Eglantine was standing by the nearest table, gathering a stack of books. An old stub of a candle sat in a candlestick. Lope’s poems had been on the table before, and a dagger, too—but they were gone.
“Have you seen Lope?” I asked her.
Her brow furrowed. “Not for a time, my lady.”
I touched a trembling hand to my lips. Where would she go? Back to the manor? No, surely not. Her only memories there were sad and dark or memories of me —and she’d surely want to distance herself from those, too.
Perhaps she’d travel far, far away. As far away from me as she could.
The reality of it all made my vision list back and forth. I will never see her again.
“Do—do you know where she could have gone?” I asked the librarian.

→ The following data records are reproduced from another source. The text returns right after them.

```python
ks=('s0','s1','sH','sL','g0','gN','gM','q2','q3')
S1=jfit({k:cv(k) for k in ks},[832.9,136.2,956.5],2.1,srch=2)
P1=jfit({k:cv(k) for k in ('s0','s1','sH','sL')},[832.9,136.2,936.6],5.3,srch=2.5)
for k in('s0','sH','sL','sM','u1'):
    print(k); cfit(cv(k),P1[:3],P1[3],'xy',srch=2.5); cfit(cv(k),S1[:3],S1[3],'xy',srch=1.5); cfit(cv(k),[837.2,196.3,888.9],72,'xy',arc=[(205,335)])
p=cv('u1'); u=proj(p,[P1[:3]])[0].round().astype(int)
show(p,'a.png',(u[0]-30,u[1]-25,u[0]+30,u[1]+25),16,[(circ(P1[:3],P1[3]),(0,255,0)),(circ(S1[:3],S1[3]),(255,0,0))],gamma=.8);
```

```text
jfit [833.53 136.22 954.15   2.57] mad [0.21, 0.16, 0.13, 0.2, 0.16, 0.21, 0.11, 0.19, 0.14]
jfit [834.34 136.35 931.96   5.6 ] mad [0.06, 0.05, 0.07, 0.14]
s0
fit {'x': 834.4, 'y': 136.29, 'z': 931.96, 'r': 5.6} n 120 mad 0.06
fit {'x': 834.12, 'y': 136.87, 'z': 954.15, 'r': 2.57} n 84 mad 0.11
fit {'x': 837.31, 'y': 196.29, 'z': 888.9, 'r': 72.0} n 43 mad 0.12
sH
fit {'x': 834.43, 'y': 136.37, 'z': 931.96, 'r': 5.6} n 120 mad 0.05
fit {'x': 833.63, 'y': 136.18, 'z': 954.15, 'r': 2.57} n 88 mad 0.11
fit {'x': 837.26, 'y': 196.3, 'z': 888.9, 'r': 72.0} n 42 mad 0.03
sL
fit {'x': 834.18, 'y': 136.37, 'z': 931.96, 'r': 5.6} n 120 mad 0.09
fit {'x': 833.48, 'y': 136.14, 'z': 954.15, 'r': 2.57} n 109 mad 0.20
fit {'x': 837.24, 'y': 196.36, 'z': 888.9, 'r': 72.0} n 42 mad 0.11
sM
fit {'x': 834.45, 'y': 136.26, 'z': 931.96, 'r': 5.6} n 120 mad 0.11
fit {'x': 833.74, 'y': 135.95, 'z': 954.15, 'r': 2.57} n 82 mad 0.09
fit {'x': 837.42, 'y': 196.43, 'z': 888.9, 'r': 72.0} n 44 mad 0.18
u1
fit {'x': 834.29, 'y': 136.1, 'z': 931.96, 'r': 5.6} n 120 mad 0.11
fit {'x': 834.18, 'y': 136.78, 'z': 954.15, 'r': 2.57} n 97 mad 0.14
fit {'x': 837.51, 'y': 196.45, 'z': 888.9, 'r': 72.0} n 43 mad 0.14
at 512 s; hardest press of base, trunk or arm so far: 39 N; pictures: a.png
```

She shook her head. “I haven’t a clue. I didn’t realize she’d left.” She tilted her head, a question in her eyes—and the beginnings of worry. “Mademoiselle Ofelia, has Lope been gone long?”
Another dead end. I had nothing, no leads at all. I ignored her question, turning to stumble out of the library.
“Mademoiselle! Lady Ofelia, wait—!”
I didn’t. I ran and watched candles flickering in the hallway, their flames warped by my tears.
I could send the king’s soldiers after her. Men and their horses, north, south, east, west, until they found her, and then we—
A treacherous thought occurred to me.
Perhaps Lope did not want to be found. She had longed to see the world. She had longed for a peaceful life. A life away from her wall. Away from Le Chateau.
A happier life, away from me.
Lope deserved someone sweeter than me, someone kinder than me. Someone who listened to her. Who asked her opinions, who let her weep, who would hold her in her arms.
I dragged myself back down the corridor, gripping the molding of the wall like it was a tether back to my bedroom.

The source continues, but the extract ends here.